Строй молчал. Желающих выйти не оказалось, хотя Любим точно знал — окажись рядом с Гунеем еще два-три парня из Березовки, то они тоже подсобили бы как следует Мокшу задеть.
— О родичах же ратника, особливо о матери, ежели от кого худое слово услышу токмо, выгоню из полусотни в тот же час, ибо ее не выбирают и святее ничего у каждого из вас нет. Они да еще земля русская — вот и все наше богатство, которого никому отнять мы не позволим.
Большая часть тех слов, что Пелей говорил, была не совсем его. Гуней просто не знал, как ему дико не свезло, что разбором их драки занимался именно полусотник. А дело заключалось в том, что родители самого Пелея тоже были издалека. Их привели в Рязань еще лет тридцать назад, полонив в дремучих лесах, охватывающих весь левый берег Оки. Оба они были из финно-угорского племени мещеры.
Пелея, взятого всего полгода назад в дружину за стремительность и удивительную силу, тоже поначалу изрядно поддевали некоторые шутники. Прекратилось это совсем недавно, ранней осенью, когда Пелей не выдержал одну из достаточно злых шуточек в адрес родителей и чуть не задушил обидчика. А потом все было, как и сегодня.
Точно так же горели поздним вечером факелы, разве что свет их был поярче, да погода потеплее и крупные снежинки не носились в воздухе, как ныне, подобно диковинным белым бабочкам.
И так же застыл в неподвижности строй суровых дружинников, который виделся Пелею из-за подступивших очень близко к глазам слез каким-то темным мрачным пятном. Только тогда он молчал, а говорил, четко и внятно чеканя каждое слово, их воевода Вячеслав, совсем молоденький отрок, за которого тем не менее каждый из дружинников был готов в огонь и в воду. Стоял он между двумя драчунами: Пелеем и полузадушенным Феофаном, всегда веселым и задиристым, а ныне непривычно хмурым и угрюмо потупившим голову…
«Выгонит», — билась в голове мещерского парня горькая мысль, и он поначалу почти не прислушивался к словам воеводы. А чего тут слушать, когда Пелей и без того успел усвоить, что Вячеслав попусту говорить не будет и коли укажет на ворота, то тут уж проси — не проси, назад дороги не будет. От полной безнадежности и понимания, что в данной ситуации уже ничего не поправить и не изменить, Пелей потихоньку начал прислушиваться к словам воеводы и поначалу ушам своим не поверил.

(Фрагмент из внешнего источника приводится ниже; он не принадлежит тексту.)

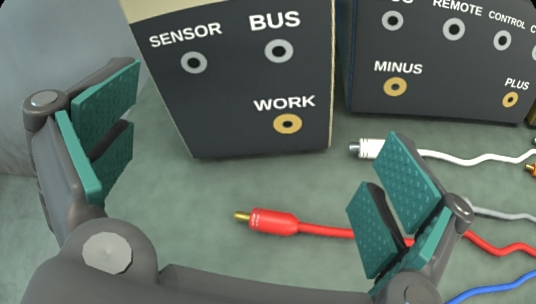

Обидчик его в ратной науке был одним из лучших в дружине. К тому же состоял он в ней не несколько месяцев, как сам Пелей, а уже четыре года, успев не раз отличиться в бою. Словом, безвестный парень из мещерского рода не имел против него ни одного шанса, но по речи воеводы выходило как раз напротив. Получалось, что это не его, Пелея, могут изгнать из дружины, а как раз другого.
Впрочем, до изгнания дело не дошло ни тогда, ни сейчас. Дружинник оный в конце даже в лучшие попал, заслужив, как и сам Пелей, помогать будущему ратному ополчению в изучении всех премудростей. А слова воеводы, кои парню из мещеры на всю жизнь в память запали, сегодня очень даже пригодились.

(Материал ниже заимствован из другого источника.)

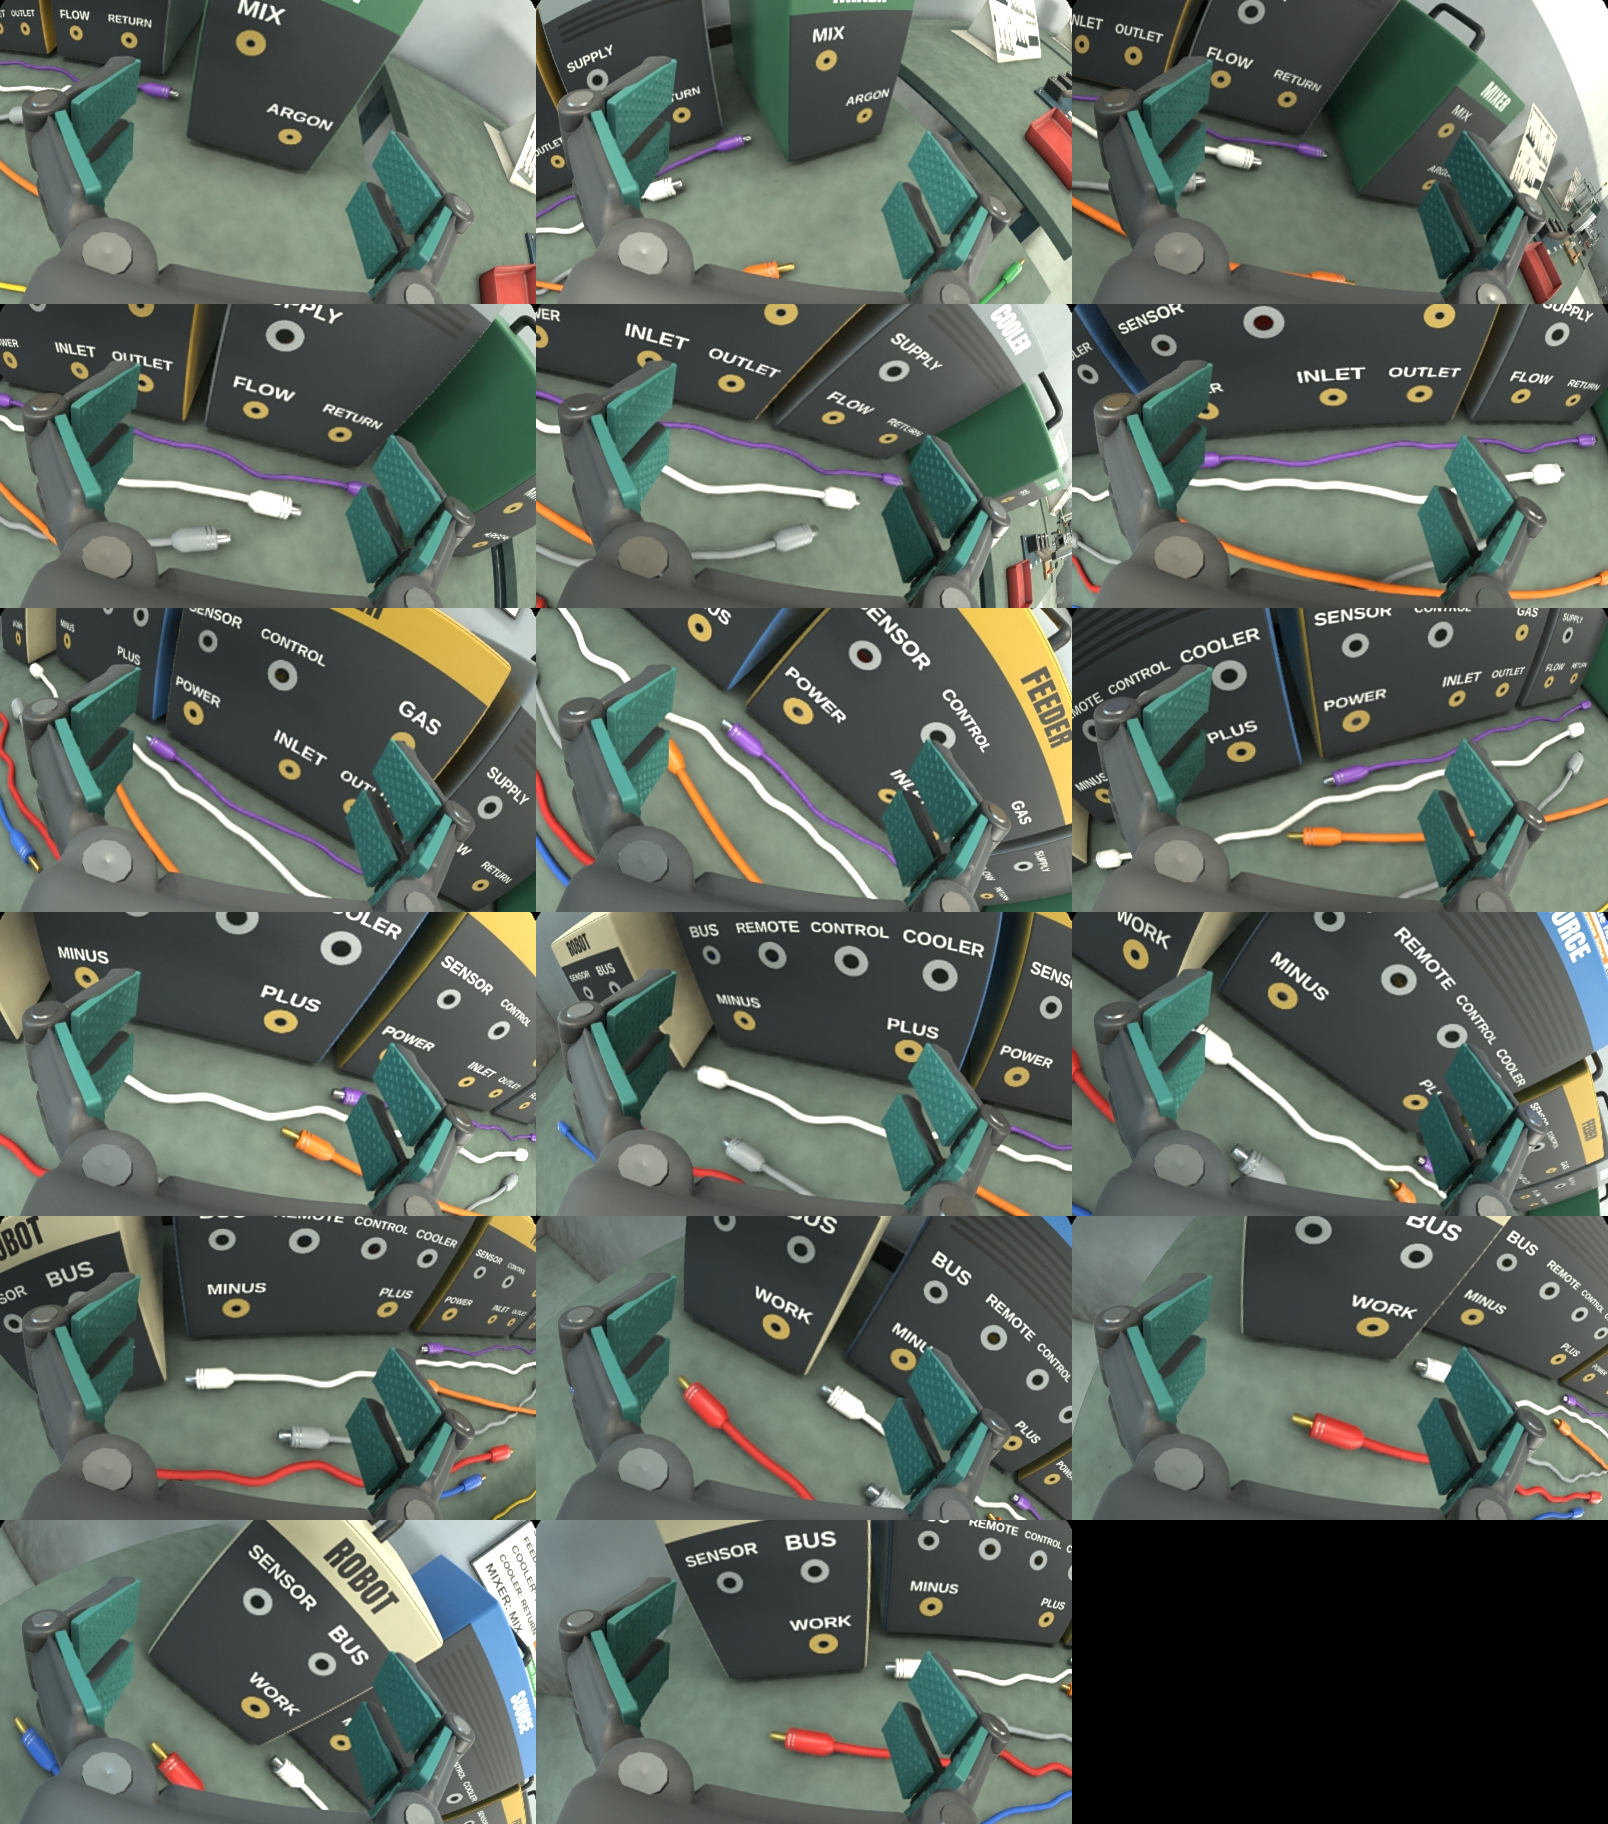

Вот только концовка несколько иной получилась. В тот раз Феофан этот после того, как строй распустили, сам к Пелею подошел и молча меч протянул рукоятью вперед, грудь свою широкую под рубахой выпятив. Не словами, поступком своим показал, что не только осознал — кары ждет и ежели надо, то и смерть примет безропотно. И не было в том жесте показной похвальбы перед другими — вот я, мол, бесстрашный какой — ибо разбрелись все и уже со двора в дом зашли.
Правда, когда расходились, то каждый молча норовил Феофана по широкой дуге обогнуть, дабы, упаси бог, не коснуться и не запачкаться. Может, это его до конца и добило, поэтому он и предложил Пелею самому казнь свершить.
Но будущий полусотник, не приученный втыкать меч в безоружного, смертоносное оружие сам назад ему в ножны вложил и ладонью открытой по груди хлопнул легонько раза два. Вряд ли обидчик знал о том, что у мещеры жест сей означает «простили и забыли», но понял он его хорошо и, улыбнувшись робко, но ни слова не говоря, следом за Пелеем в избу подался.
Нынче же этот Гуней сопли перед всем строем распустил и слезы градом катились по его чумазым щекам безудержно. И меч он Мокше не подавал, беззащитную грудь подставляя, лишь канючил, семеня за Пелеем, что не нарочно он, что язык это его поганый да еще что впредь не будет такого никогда делать.
Приобнял его Пелей за плечи и шепнул ласково, чтобы никто не слышал:
— Это счастье твое, что ты тихого Мокшу задирать учал. Я б тебя за такие слова поганые вовсе убил. А ныне вместе с им к реке дуйте и чтоб одежду свою дочиста отмыли, да к утру предо мной в сухом стояли.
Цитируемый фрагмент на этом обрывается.